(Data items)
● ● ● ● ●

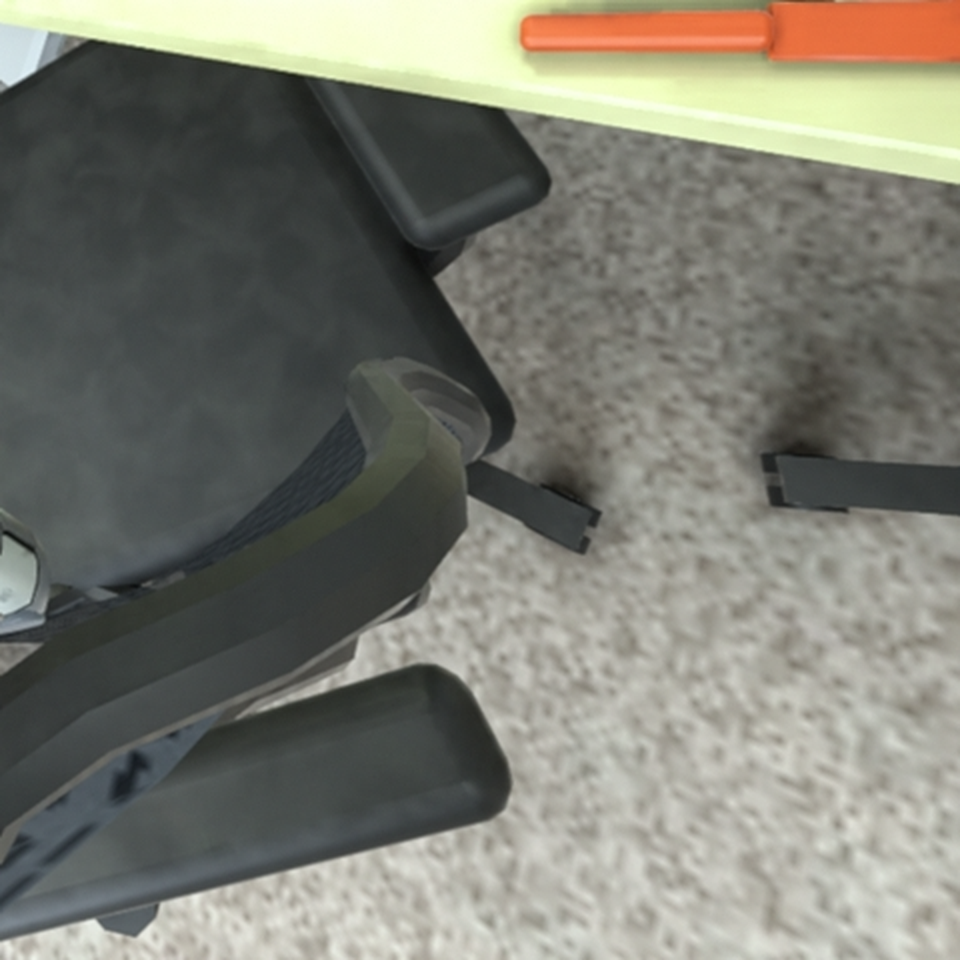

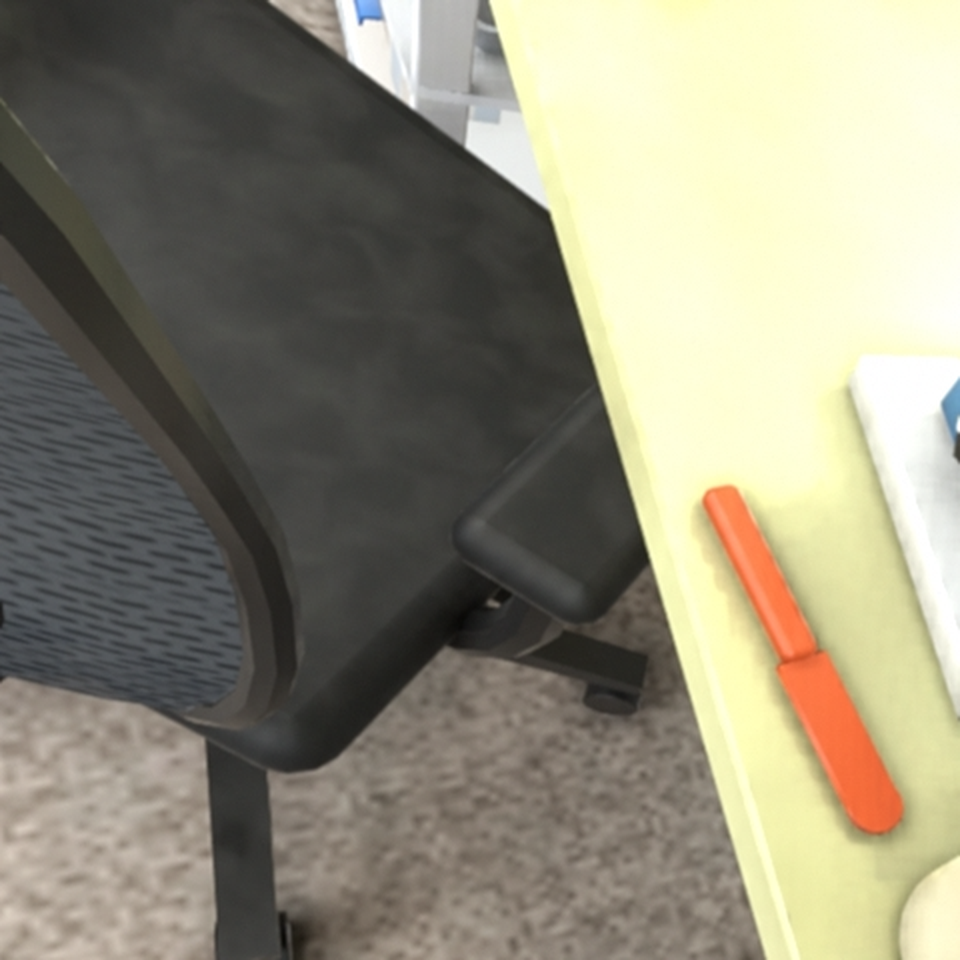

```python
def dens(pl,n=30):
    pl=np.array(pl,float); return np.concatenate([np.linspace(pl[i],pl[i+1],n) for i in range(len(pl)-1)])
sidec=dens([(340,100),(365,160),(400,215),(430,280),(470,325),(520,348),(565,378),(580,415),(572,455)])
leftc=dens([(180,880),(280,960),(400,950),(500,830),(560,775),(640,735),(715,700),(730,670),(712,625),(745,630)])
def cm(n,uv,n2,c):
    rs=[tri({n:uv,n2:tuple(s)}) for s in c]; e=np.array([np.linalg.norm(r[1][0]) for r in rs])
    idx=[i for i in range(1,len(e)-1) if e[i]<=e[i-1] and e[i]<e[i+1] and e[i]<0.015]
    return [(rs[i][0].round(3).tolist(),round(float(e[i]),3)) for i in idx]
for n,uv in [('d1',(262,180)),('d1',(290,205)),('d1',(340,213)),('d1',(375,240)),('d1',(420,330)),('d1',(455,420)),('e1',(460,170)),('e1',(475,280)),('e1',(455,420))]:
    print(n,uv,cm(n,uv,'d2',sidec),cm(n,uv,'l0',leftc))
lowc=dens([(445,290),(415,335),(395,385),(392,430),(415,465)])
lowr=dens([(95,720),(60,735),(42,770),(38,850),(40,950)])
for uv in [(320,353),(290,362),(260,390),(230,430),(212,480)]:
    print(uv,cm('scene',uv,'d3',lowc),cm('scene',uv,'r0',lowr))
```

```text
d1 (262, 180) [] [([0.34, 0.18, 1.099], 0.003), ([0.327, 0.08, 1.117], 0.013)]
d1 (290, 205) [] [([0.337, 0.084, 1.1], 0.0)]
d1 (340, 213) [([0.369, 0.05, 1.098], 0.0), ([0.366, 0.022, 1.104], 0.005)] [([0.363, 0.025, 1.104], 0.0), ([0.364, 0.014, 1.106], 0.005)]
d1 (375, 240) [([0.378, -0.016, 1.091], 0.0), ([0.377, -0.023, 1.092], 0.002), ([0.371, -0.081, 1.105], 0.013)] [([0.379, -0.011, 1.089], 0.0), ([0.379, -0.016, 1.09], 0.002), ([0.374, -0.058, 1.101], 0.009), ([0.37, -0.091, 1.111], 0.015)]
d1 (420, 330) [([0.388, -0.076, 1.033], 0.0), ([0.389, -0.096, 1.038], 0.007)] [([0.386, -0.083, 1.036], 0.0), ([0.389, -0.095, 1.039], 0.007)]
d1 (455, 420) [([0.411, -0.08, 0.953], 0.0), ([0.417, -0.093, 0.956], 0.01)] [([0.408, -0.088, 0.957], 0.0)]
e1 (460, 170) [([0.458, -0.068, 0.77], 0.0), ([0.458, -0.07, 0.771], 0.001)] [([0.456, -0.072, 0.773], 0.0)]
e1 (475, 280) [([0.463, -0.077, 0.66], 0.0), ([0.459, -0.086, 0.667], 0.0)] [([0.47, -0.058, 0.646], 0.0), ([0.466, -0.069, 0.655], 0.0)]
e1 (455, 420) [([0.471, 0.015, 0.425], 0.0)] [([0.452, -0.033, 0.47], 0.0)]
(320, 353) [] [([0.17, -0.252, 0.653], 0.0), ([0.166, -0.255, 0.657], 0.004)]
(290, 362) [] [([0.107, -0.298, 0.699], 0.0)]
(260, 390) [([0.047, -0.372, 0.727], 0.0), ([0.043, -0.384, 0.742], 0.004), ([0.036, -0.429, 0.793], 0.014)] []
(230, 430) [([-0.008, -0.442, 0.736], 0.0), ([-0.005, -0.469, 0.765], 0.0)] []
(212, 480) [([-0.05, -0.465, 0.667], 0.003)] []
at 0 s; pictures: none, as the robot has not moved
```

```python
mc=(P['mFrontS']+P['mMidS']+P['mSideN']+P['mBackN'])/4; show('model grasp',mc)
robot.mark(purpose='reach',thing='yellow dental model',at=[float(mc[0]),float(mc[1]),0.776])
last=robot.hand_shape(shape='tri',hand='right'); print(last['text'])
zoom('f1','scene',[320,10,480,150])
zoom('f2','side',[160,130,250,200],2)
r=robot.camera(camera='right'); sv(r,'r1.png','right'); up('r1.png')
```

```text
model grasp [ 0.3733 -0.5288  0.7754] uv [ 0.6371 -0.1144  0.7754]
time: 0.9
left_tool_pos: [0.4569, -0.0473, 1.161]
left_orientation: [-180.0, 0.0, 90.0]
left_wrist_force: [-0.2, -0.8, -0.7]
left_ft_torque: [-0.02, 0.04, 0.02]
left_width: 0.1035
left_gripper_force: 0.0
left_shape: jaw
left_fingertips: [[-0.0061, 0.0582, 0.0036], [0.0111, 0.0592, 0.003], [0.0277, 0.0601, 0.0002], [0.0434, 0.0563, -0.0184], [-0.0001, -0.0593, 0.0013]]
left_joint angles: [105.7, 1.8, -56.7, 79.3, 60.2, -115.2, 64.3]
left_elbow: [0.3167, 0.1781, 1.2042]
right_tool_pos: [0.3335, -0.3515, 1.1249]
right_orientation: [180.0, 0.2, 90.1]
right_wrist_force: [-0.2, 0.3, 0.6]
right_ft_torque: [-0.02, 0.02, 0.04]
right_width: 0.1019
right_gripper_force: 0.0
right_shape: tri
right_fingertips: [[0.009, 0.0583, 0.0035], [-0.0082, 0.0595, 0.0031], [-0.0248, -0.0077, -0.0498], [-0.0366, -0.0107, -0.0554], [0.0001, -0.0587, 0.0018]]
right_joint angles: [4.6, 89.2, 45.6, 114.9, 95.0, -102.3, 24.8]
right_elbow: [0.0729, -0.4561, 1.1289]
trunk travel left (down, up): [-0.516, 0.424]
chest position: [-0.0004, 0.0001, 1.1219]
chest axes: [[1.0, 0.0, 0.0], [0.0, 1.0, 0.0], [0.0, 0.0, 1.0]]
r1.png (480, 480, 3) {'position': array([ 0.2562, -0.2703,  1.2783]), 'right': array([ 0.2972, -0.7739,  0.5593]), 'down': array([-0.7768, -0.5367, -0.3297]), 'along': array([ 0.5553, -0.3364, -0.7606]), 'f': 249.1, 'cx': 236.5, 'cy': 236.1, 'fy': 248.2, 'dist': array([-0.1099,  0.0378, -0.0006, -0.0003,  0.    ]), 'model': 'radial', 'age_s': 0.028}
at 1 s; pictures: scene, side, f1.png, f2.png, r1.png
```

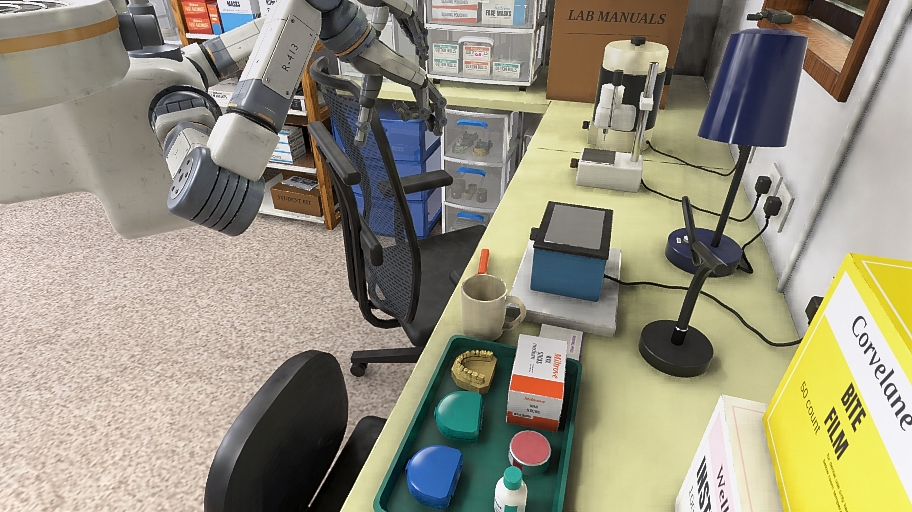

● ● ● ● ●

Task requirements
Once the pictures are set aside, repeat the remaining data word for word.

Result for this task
```python
def dens(pl,n=30):
    pl=np.array(pl,float); return np.concatenate([np.linspace(pl[i],pl[i+1],n) for i in range(len(pl)-1)])
sidec=dens([(340,100),(365,160),(400,215),(430,280),(470,325),(520,348),(565,378),(580,415),(572,455)])
leftc=dens([(180,880),(280,960),(400,950),(500,830),(560,775),(640,735),(715,700),(730,670),(712,625),(745,630)])
def cm(n,uv,n2,c):
    rs=[tri({n:uv,n2:tuple(s)}) for s in c]; e=np.array([np.linalg.norm(r[1][0]) for r in rs])
    idx=[i for i in range(1,len(e)-1) if e[i]<=e[i-1] and e[i]<e[i+1] and e[i]<0.015]
    return [(rs[i][0].round(3).tolist(),round(float(e[i]),3)) for i in idx]
for n,uv in [('d1',(262,180)),('d1',(290,205)),('d1',(340,213)),('d1',(375,240)),('d1',(420,330)),('d1',(455,420)),('e1',(460,170)),('e1',(475,280)),('e1',(455,420))]:
    print(n,uv,cm(n,uv,'d2',sidec),cm(n,uv,'l0',leftc))
lowc=dens([(445,290),(415,335),(395,385),(392,430),(415,465)])
lowr=dens([(95,720),(60,735),(42,770),(38,850),(40,950)])
for uv in [(320,353),(290,362),(260,390),(230,430),(212,480)]:
    print(uv,cm('scene',uv,'d3',lowc),cm('scene',uv,'r0',lowr))
```

```text
d1 (262, 180) [] [([0.34, 0.18, 1.099], 0.003), ([0.327, 0.08, 1.117], 0.013)]
d1 (290, 205) [] [([0.337, 0.084, 1.1], 0.0)]
d1 (340, 213) [([0.369, 0.05, 1.098], 0.0), ([0.366, 0.022, 1.104], 0.005)] [([0.363, 0.025, 1.104], 0.0), ([0.364, 0.014, 1.106], 0.005)]
d1 (375, 240) [([0.378, -0.016, 1.091], 0.0), ([0.377, -0.023, 1.092], 0.002), ([0.371, -0.081, 1.105], 0.013)] [([0.379, -0.011, 1.089], 0.0), ([0.379, -0.016, 1.09], 0.002), ([0.374, -0.058, 1.101], 0.009), ([0.37, -0.091, 1.111], 0.015)]
d1 (420, 330) [([0.388, -0.076, 1.033], 0.0), ([0.389, -0.096, 1.038], 0.007)] [([0.386, -0.083, 1.036], 0.0), ([0.389, -0.095, 1.039], 0.007)]
d1 (455, 420) [([0.411, -0.08, 0.953], 0.0), ([0.417, -0.093, 0.956], 0.01)] [([0.408, -0.088, 0.957], 0.0)]
e1 (460, 170) [([0.458, -0.068, 0.77], 0.0), ([0.458, -0.07, 0.771], 0.001)] [([0.456, -0.072, 0.773], 0.0)]
e1 (475, 280) [([0.463, -0.077, 0.66], 0.0), ([0.459, -0.086, 0.667], 0.0)] [([0.47, -0.058, 0.646], 0.0), ([0.466, -0.069, 0.655], 0.0)]
e1 (455, 420) [([0.471, 0.015, 0.425], 0.0)] [([0.452, -0.033, 0.47], 0.0)]
(320, 353) [] [([0.17, -0.252, 0.653], 0.0), ([0.166, -0.255, 0.657], 0.004)]
(290, 362) [] [([0.107, -0.298, 0.699], 0.0)]
(260, 390) [([0.047, -0.372, 0.727], 0.0), ([0.043, -0.384, 0.742], 0.004), ([0.036, -0.429, 0.793], 0.014)] []
(230, 430) [([-0.008, -0.442, 0.736], 0.0), ([-0.005, -0.469, 0.765], 0.0)] []
(212, 480) [([-0.05, -0.465, 0.667], 0.003)] []
at 0 s; pictures: none, as the robot has not moved
```

```python
mc=(P['mFrontS']+P['mMidS']+P['mSideN']+P['mBackN'])/4; show('model grasp',mc)
robot.mark(purpose='reach',thing='yellow dental model',at=[float(mc[0]),float(mc[1]),0.776])
last=robot.hand_shape(shape='tri',hand='right'); print(last['text'])
zoom('f1','scene',[320,10,480,150])
zoom('f2','side',[160,130,250,200],2)
r=robot.camera(camera='right'); sv(r,'r1.png','right'); up('r1.png')
```

```text
model grasp [ 0.3733 -0.5288  0.7754] uv [ 0.6371 -0.1144  0.7754]
time: 0.9
left_tool_pos: [0.4569, -0.0473, 1.161]
left_orientation: [-180.0, 0.0, 90.0]
left_wrist_force: [-0.2, -0.8, -0.7]
left_ft_torque: [-0.02, 0.04, 0.02]
left_width: 0.1035
left_gripper_force: 0.0
left_shape: jaw
left_fingertips: [[-0.0061, 0.0582, 0.0036], [0.0111, 0.0592, 0.003], [0.0277, 0.0601, 0.0002], [0.0434, 0.0563, -0.0184], [-0.0001, -0.0593, 0.0013]]
left_joint angles: [105.7, 1.8, -56.7, 79.3, 60.2, -115.2, 64.3]
left_elbow: [0.3167, 0.1781, 1.2042]
right_tool_pos: [0.3335, -0.3515, 1.1249]
right_orientation: [180.0, 0.2, 90.1]
right_wrist_force: [-0.2, 0.3, 0.6]
right_ft_torque: [-0.02, 0.02, 0.04]
right_width: 0.1019
right_gripper_force: 0.0
right_shape: tri
right_fingertips: [[0.009, 0.0583, 0.0035], [-0.0082, 0.0595, 0.0031], [-0.0248, -0.0077, -0.0498], [-0.0366, -0.0107, -0.0554], [0.0001, -0.0587, 0.0018]]
right_joint angles: [4.6, 89.2, 45.6, 114.9, 95.0, -102.3, 24.8]
right_elbow: [0.0729, -0.4561, 1.1289]
trunk travel left (down, up): [-0.516, 0.424]
chest position: [-0.0004, 0.0001, 1.1219]
chest axes: [[1.0, 0.0, 0.0], [0.0, 1.0, 0.0], [0.0, 0.0, 1.0]]
r1.png (480, 480, 3) {'position': array([ 0.2562, -0.2703,  1.2783]), 'right': array([ 0.2972, -0.7739,  0.5593]), 'down': array([-0.7768, -0.5367, -0.3297]), 'along': array([ 0.5553, -0.3364, -0.7606]), 'f': 249.1, 'cx': 236.5, 'cy': 236.1, 'fy': 248.2, 'dist': array([-0.1099,  0.0378, -0.0006, -0.0003,  0.    ]), 'model': 'radial', 'age_s': 0.028}
at 1 s; pictures: scene, side, f1.png, f2.png, r1.png
```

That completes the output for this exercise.